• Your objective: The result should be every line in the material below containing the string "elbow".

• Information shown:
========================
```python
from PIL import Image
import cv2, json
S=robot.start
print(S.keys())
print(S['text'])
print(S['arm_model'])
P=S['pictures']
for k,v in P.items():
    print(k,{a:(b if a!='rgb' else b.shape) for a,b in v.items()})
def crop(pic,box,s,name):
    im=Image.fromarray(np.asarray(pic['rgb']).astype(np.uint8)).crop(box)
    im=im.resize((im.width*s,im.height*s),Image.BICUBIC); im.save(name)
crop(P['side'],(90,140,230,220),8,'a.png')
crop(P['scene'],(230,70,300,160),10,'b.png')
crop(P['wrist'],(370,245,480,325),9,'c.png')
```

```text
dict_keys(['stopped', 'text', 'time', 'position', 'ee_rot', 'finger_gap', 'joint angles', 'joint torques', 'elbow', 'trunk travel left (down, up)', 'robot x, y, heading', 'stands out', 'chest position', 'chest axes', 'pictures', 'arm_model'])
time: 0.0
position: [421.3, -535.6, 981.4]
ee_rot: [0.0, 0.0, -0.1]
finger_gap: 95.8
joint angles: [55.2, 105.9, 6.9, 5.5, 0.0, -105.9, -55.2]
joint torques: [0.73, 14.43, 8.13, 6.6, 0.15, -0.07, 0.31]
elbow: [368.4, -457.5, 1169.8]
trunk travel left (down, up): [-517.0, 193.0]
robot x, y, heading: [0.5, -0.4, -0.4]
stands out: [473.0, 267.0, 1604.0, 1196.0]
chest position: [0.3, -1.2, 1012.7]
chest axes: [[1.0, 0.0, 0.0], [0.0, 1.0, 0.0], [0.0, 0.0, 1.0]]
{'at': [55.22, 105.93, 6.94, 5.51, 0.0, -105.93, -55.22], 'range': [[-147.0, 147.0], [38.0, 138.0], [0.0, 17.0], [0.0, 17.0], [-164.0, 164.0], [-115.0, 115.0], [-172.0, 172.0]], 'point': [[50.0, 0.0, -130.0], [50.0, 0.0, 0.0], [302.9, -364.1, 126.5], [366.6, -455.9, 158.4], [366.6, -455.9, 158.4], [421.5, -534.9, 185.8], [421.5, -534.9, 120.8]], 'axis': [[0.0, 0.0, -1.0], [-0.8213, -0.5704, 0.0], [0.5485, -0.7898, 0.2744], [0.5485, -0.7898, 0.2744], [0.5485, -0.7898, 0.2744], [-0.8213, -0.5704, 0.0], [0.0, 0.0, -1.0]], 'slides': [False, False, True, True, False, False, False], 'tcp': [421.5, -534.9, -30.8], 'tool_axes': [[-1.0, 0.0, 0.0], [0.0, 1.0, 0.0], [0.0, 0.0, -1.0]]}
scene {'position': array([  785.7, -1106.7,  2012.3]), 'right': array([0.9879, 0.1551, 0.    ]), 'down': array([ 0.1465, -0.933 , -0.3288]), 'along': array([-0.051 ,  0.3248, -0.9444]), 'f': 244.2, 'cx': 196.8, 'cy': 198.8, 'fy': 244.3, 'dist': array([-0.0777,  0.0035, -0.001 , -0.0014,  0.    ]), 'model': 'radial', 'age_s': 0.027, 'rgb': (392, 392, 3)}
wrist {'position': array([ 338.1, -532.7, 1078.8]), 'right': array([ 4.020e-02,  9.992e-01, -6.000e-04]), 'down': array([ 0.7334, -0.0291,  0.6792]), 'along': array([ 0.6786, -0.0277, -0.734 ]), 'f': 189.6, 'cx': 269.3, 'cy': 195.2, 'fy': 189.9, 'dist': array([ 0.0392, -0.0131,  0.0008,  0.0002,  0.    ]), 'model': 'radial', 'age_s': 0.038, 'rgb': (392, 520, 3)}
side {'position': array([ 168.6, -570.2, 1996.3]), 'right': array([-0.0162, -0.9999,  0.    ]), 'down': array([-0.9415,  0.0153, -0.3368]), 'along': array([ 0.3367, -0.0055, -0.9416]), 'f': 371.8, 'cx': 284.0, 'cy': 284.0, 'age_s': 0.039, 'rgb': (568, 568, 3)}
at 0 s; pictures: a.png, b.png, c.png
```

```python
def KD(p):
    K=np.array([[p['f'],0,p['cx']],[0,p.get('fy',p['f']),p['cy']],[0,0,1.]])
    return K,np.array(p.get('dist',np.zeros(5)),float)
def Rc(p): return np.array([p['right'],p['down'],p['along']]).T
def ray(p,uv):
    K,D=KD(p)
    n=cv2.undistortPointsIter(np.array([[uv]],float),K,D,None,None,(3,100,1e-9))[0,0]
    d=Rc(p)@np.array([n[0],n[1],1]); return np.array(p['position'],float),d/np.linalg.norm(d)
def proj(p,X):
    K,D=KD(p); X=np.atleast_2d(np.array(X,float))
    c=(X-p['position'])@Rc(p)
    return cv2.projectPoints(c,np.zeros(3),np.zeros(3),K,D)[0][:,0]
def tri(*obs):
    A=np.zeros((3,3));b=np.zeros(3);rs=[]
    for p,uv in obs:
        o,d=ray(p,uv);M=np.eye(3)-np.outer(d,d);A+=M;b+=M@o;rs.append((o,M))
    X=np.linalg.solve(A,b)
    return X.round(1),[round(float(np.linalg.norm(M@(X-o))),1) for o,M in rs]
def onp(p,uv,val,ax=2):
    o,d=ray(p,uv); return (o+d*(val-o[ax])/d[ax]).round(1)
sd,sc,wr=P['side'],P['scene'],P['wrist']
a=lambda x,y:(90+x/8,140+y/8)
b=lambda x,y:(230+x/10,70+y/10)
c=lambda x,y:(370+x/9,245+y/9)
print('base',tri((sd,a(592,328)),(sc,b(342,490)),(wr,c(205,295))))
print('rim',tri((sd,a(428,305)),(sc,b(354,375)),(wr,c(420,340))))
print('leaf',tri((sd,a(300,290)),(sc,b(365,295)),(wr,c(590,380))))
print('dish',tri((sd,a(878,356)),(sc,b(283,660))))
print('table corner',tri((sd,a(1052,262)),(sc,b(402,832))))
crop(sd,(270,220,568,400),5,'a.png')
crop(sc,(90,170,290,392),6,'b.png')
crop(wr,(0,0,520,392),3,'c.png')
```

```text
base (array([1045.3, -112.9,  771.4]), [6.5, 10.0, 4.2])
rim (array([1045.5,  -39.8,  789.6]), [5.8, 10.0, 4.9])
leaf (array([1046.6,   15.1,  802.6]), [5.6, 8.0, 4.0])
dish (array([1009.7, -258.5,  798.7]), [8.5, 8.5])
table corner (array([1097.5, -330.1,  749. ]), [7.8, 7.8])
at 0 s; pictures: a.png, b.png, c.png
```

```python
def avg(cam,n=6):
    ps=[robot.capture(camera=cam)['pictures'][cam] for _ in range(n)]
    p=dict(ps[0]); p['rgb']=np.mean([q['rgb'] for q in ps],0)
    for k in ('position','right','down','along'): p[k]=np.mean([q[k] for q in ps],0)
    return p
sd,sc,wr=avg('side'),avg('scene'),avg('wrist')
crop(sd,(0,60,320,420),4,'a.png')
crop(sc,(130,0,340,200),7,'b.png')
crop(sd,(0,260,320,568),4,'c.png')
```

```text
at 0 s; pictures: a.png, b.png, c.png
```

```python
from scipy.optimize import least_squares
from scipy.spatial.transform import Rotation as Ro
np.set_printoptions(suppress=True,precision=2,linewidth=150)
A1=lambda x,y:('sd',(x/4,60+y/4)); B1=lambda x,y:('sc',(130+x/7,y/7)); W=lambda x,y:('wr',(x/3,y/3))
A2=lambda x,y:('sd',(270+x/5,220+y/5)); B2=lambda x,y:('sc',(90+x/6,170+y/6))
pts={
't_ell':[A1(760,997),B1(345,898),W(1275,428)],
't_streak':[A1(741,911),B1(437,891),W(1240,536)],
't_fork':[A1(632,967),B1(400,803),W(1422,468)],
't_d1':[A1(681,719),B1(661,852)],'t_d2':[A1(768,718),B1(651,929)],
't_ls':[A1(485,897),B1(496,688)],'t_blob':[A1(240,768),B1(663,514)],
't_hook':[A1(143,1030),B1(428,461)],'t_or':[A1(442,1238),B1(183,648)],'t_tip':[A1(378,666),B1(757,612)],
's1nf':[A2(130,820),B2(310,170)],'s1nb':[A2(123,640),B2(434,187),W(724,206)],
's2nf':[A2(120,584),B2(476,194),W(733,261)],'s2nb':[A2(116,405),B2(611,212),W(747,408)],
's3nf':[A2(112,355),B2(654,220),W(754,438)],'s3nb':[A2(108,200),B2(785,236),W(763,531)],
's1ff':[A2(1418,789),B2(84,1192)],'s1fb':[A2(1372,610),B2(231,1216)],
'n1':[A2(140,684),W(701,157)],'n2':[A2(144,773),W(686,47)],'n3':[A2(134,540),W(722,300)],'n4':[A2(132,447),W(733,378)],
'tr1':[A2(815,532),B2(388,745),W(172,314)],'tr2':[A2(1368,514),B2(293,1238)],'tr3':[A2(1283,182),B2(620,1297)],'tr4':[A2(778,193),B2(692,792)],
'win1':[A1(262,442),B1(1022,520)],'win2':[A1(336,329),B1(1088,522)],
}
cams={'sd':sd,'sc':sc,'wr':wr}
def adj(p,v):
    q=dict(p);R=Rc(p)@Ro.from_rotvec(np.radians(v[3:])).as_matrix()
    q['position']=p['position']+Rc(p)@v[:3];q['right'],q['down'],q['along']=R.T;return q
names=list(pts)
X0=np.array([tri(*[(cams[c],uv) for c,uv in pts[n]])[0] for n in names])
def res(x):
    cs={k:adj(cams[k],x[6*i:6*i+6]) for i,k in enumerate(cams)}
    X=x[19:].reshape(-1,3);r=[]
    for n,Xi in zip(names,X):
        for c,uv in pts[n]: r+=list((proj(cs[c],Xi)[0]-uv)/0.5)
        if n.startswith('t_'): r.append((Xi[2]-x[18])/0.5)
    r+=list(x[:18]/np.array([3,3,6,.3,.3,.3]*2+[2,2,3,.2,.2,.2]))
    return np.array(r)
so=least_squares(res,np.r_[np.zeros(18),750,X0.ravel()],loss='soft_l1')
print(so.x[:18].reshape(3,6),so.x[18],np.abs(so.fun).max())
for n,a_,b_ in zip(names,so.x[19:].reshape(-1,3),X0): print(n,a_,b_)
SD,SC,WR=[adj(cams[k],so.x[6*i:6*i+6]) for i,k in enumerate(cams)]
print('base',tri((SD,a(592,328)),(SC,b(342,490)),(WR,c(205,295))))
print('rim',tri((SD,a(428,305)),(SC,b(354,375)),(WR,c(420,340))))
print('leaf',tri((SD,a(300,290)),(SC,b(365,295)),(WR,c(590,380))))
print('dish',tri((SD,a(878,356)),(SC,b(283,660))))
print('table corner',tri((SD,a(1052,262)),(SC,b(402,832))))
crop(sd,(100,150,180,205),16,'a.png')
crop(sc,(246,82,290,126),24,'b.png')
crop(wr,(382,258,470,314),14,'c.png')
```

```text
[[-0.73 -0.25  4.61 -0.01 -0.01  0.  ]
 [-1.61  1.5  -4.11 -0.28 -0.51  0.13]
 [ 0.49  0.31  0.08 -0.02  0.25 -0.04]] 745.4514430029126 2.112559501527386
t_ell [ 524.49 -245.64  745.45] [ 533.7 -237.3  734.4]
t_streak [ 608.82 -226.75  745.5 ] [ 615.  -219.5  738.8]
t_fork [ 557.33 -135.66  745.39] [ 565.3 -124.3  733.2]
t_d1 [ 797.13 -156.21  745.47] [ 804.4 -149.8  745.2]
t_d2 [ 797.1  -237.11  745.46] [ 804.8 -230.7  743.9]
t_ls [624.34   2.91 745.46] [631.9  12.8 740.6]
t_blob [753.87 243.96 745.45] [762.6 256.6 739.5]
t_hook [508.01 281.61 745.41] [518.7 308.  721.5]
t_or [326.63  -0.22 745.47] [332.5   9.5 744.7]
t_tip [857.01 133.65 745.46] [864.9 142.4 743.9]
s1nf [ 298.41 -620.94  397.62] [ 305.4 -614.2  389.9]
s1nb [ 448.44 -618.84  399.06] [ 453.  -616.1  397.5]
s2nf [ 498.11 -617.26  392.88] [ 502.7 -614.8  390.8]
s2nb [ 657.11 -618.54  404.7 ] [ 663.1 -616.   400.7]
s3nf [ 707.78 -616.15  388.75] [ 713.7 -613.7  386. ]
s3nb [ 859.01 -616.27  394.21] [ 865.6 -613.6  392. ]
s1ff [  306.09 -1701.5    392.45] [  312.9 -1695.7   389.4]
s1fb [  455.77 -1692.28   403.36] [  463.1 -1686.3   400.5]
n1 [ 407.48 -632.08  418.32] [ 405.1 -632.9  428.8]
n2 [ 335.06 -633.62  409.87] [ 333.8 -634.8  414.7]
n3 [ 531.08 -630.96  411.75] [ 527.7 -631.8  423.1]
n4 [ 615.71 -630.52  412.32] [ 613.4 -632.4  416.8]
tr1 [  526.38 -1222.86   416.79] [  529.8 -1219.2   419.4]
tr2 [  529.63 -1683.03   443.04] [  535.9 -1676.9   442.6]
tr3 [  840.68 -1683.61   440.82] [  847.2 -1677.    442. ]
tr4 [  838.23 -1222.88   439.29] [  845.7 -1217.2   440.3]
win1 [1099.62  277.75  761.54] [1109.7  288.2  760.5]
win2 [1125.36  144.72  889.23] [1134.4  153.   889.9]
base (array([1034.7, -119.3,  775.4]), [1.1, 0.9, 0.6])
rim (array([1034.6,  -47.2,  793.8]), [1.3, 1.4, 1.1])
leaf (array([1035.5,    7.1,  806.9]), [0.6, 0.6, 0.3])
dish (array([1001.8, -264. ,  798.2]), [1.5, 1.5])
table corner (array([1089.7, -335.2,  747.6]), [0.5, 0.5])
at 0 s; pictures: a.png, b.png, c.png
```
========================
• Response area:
dict_keys(['stopped', 'text', 'time', 'position', 'ee_rot', 'finger_gap', 'joint angles', 'joint torques', 'elbow', 'trunk travel left (down, up)', 'robot x, y, heading', 'stands out', 'chest position', 'chest axes', 'pictures', 'arm_model'])
elbow: [368.4, -457.5, 1169.8]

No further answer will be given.